THE NRA has been tirelessly promoting gun sales to women ever since they discovered that most of the guns that were scooped up since the Kenyan entered the White House were bought by the same old, white men. And the problem with the white-man market is that as a percentage of people living in the United States, it’s not getting any larger, which means that at a certain point gun sales will begin to lag. In fact, the most recent survey on how many Americans actually own guns revealed that less than one-quarter of U.S. adults are gun owners, which means that Gun-nut Nation’s ‘chicken in every pot’ dream of a gun in every home just isn’t coming true.

Of course the new collaboration between the NRA and Bearing Arms isn’t what people think about when the issue of domestic violence is raised.
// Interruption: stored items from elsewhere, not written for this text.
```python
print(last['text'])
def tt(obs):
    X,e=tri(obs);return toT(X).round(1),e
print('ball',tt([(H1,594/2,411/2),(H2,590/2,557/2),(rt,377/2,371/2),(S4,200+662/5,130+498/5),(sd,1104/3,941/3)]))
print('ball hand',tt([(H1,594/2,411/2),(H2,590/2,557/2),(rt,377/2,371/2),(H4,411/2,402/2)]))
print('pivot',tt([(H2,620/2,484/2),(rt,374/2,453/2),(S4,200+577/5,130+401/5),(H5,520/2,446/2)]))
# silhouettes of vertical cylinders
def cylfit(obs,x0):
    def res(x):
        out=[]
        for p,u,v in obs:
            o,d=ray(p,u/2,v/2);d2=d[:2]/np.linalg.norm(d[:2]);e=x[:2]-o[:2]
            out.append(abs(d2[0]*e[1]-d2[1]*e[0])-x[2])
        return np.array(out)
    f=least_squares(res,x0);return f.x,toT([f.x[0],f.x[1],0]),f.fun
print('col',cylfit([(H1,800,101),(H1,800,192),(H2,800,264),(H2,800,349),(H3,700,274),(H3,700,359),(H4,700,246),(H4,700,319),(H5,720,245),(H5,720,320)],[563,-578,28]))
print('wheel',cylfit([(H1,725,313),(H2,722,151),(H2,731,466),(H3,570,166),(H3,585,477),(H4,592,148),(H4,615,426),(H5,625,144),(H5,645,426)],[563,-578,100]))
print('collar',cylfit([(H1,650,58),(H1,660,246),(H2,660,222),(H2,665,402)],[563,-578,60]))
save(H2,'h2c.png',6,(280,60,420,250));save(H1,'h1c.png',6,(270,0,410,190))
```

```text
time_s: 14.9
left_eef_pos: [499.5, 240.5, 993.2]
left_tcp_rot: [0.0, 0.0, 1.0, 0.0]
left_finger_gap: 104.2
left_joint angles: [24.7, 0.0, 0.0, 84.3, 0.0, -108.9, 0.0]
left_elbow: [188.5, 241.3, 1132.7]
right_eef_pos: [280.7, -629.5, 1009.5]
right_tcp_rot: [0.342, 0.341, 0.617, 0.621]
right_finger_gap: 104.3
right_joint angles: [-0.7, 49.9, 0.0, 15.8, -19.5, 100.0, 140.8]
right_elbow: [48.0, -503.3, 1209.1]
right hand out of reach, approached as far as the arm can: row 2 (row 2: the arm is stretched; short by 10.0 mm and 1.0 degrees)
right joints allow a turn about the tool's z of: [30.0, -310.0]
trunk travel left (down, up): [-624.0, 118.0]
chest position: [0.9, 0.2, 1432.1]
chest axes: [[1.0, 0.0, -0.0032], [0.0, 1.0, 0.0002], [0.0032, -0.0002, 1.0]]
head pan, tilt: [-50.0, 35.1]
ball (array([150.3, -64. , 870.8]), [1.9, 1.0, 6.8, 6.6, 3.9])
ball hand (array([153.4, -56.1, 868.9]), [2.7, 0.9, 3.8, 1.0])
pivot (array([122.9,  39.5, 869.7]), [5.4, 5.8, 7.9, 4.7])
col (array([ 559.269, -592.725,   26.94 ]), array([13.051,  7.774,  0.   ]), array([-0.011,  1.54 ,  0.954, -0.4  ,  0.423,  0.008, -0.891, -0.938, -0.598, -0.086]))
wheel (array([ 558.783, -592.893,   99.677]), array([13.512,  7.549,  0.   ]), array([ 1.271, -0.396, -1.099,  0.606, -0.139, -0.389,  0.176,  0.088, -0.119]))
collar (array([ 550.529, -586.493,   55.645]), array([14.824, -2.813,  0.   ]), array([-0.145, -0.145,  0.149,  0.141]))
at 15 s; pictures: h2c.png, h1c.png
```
For most of us, advocating against domestic violence means making treatment options for abused persons more available, streamlining the process for seeking legal protection against abuse, and toughening sanctions against abusers who are charged and convicted of engaging in a domestic assault.
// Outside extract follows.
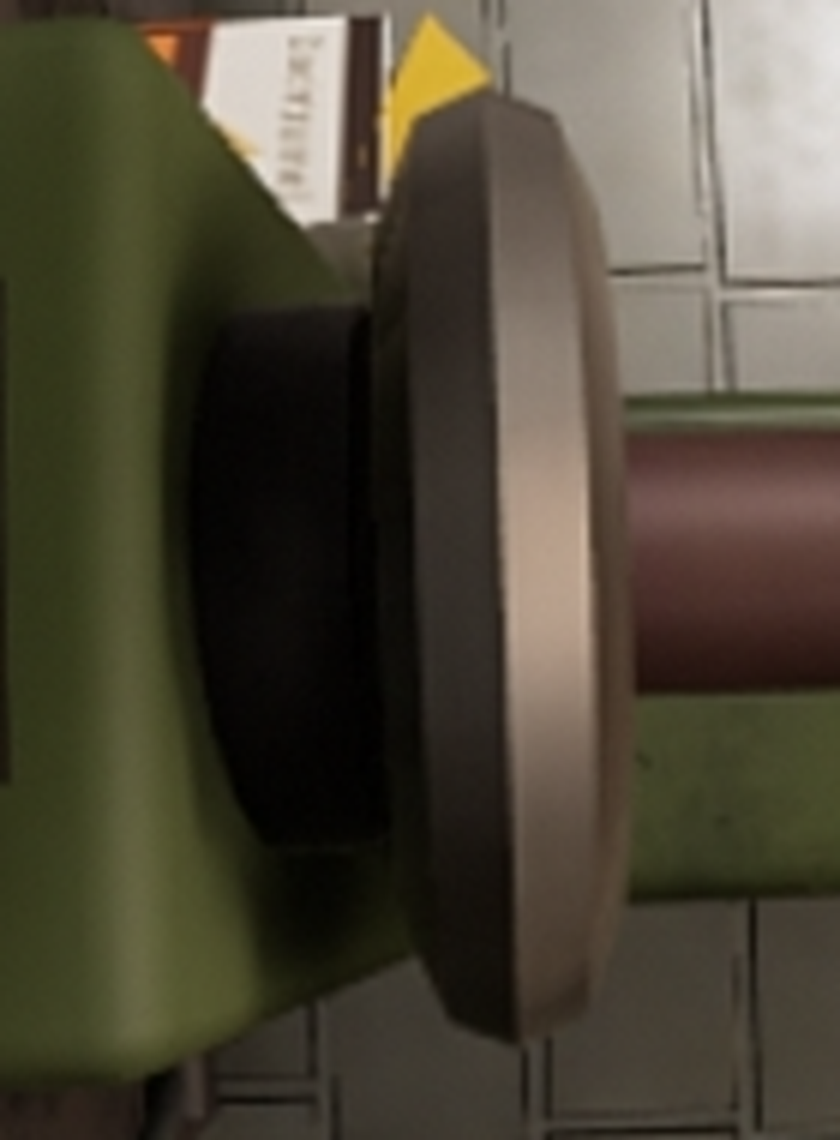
Last year and the year before that and the year before that, women constituted 20% of all homicide victims of whom roughly half were murdered with guns. Most killings where a gun was used grow out of domestic disputes, and many result in the injuring or killing of other family members as well. Some states make it relatively easy to disarm people involved in domestics, other states make it more difficult, and still other states have disarming laws and procedures that are so complex and so vague that usually nothing is done at all.

But if there is one consistent area when it comes to domestic abuse and guns, it has been the NRA’s opposition to disarming people involved in such affairs. On occasion, the NRA has quietly supported legislation that disarms persons accused or convicted of domestic abuse, but generally speaking, until a guy is actually convicted of beating up his wife or girlfriend, and even in some instances after being convicted, he can still hold onto his guns or petition the Court to get them returned. In some states, the same Judge who issues an Order of Protection has no legal basis for issuing an order that would remove guns from the possession of the person who was told to stay away from his wife. Which means that if the guy decides to violate the Order, he can show up on her doorstep with a gun.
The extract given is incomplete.